I think morality and aesthetics are in a similar sort of fuzzy gray zone, but that doesn’t seem a popular view. Most philosophers say it has to be either real or non-real. Constructivists toe the line, but doesn’t seem too popular.

Humans are not blank slates with arbitrary views, they are shaped by evolution. The relationship between selecting for fitness and the accuracy of our intuitions is argued all the time, yet our intuitions give us science and math. Speaking of math, have fun figuring out if it’s discovered or invented and how real it is.

Not all moral realists think humans are capable of divining moral facts.

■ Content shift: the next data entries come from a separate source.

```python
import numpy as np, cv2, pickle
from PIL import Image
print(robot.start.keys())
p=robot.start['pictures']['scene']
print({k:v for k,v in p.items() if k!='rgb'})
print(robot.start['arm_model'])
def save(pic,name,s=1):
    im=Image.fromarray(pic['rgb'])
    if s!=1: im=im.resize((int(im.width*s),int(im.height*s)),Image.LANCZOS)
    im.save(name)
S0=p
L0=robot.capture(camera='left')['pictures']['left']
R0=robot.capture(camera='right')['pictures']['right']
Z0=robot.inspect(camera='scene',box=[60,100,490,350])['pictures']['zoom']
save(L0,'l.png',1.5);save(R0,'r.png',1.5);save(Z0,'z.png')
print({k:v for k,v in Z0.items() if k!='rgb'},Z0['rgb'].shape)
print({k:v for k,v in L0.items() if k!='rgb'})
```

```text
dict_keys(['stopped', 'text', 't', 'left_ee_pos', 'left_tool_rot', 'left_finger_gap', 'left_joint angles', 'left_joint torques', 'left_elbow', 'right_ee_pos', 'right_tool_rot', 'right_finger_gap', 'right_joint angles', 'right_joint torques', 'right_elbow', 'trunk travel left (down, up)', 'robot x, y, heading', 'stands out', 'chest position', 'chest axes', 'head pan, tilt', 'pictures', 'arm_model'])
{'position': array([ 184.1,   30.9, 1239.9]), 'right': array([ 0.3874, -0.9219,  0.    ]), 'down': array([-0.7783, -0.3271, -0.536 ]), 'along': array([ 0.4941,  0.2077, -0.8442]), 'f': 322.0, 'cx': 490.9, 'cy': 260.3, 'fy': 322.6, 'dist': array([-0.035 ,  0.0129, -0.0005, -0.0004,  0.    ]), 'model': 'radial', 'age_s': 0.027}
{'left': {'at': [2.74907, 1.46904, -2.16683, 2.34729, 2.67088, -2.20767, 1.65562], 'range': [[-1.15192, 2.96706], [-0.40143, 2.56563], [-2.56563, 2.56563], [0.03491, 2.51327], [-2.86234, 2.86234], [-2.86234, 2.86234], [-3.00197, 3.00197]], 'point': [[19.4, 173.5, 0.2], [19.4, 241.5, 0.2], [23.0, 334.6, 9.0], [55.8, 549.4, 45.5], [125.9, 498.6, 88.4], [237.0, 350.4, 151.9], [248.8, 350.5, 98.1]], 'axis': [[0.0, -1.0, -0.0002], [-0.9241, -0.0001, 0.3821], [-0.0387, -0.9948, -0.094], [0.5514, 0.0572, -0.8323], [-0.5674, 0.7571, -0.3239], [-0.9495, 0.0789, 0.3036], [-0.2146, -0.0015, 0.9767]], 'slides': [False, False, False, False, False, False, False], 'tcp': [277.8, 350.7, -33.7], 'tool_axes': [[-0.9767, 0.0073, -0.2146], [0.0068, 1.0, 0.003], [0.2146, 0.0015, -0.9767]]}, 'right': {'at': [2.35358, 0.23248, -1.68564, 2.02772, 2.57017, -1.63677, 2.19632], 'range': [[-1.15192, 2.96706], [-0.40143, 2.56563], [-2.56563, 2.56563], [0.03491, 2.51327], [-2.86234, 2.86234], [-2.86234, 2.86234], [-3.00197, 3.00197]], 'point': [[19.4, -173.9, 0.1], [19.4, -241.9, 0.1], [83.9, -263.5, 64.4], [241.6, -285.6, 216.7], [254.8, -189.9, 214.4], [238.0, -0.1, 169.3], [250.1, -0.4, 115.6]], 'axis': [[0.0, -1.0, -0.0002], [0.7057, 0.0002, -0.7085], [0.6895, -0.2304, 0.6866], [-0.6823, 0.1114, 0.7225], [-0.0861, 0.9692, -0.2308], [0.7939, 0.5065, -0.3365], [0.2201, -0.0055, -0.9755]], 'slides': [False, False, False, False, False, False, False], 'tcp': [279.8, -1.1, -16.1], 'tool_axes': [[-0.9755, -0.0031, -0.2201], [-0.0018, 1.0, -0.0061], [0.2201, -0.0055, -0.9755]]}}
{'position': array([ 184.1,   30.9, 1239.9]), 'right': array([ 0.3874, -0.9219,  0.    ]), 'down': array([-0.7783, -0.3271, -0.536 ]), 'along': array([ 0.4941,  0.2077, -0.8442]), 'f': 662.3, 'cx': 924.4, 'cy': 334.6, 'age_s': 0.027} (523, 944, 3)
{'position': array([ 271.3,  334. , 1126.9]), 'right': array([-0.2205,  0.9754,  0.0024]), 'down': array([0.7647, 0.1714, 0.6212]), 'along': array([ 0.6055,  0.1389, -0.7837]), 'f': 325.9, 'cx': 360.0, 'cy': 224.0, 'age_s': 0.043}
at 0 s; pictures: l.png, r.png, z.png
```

But “slavery is wrong” would generally be considered a basic, obvious moral fact, or if not that then something like “it’s wrong to torture people for fun.” Whether people disagree is immaterial, since people disagree about all sorts of facts for all sorts of reasons. The age of the Earth, for example. I’m not sure what the most popular anti-realist argument is nowadays, maybe the argument for queerness.

A lot of what we call “good” is pretty much evolved social-animal behavior. Wolves practice a lot of “good deeds” for roughly the same reason. (Sharing, taking care of the wounded, protecting the young, play-behavior in the young, displaced aggression, accepting surrender, and others.) Humans are evolved to be “good,” but, of course, that leads to circularity.

It’s fun to try to imagine a number system that doesn’t have prime and composite numbers. Is it even possible? Does it have any actual meaning? One of my favorite college classes was Number Theory, and it’s fascinating to try to figure whether those laws and theorems are “discovered” or “invented.” I lean toward “discovered,” but would never be dogmatic about that!